Elizabeth Chudderley led a fast life, treated her staff too familiarly, and offered no Christian example of temperance and virtue. But despite her life as a flibbertigibbet, she was also generous, thoughtful, and kind. She could have used the duchess’s letters to blackmail Marwick into endorsing her marriage to his brother. Instead, she had decided to do the honorable thing and hand them over to him.

And so Olivia had stolen some and fled.

But what choice had she had? For so long, Olivia’s only ambition had been to hide—first at the typing school, and then as a secretary to an elderly widow in Brighton, and finally, most happily, in Elizabeth’s employ.

But at Elizabeth’s house party this summer, a guest had pulled Olivia aside to mention her resemblance to a portrait he had glimpsed in the private study of his friend Lord Bertram. Olivia had realized then that it was time to run again. For the first time, the thought had made her angry.

She made herself retrieve the papers. But now she scanned them mechanically, her mind elsewhere.

As a rash eighteen-year-old, she had assumed Bertram, being in his forties and somewhat wrinkled, would die soon enough. Seven years later, she knew differently. He might live for four more decades. And his mania was not fading. Her very existence was evidently an intolerable offense to him.

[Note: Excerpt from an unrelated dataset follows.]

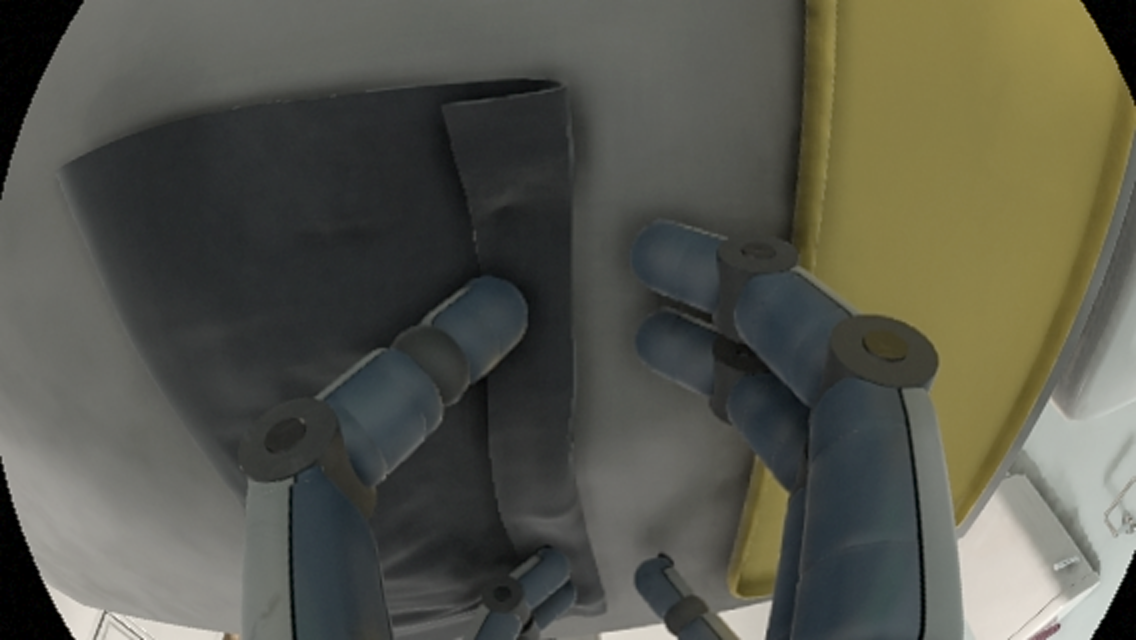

Must she spend the next forty years in flight? Would she never be allowed to truly live? For the first time, this summer, she had wondered if she might not try to fight instead of flee.

Her opponent was far above her. Bertram was an aristocrat, with the resources to match his barony. But he had made a mistake. He had connived with the Duchess of Marwick, and she had passed his letters onward. Olivia had stolen several of them—and one of particular interest, in which he had written to the duchess:

Concerning these “dossiers,” as you call them, I can do nothing but express my disgusted astonishment. The notion that Marwick would compile secret information on those who consider him a friend—well, it fills me with such profound distaste that I cannot express the half of it.

I cannot imagine what information he might think to hold over me. But for the sake of opposing his espionage, I will gladly support your efforts to undo him.

Olivia did not believe for an instant that the dossier would substantiate Bertram’s virtues. He was a man too viciously devoted to his own authority. Why, when an eighteen-year-old girl had chosen to make her own way rather than live under his thumb, he had sent an assassin to crush her. Would such a man prove more virtuous in his other dealings? Whatever this dossier contained, it was likely the key to disarming him for good. She must find it.

But it was not in this pile. As she put her glasses back on, her stomach felt twisted into knots. Thomas Moore would be combing the city for her. Meanwhile, servants talked, and she knew how they would describe their new housekeeper. A redhead who stood as tall as a man? The moment Moore caught wind of that gossip . . .

The bookcase to her right held nothing but folders. She stared at them, debating with herself. It would take hours to comb through so many files.

But her time, even now, was running out.

She rose and took two folders, all she could safely conceal in her skirts. And then, steeling herself, she started for the door. Yes, she was a thief. Yes, it was wretched. But if Moore caught her, she would be dead.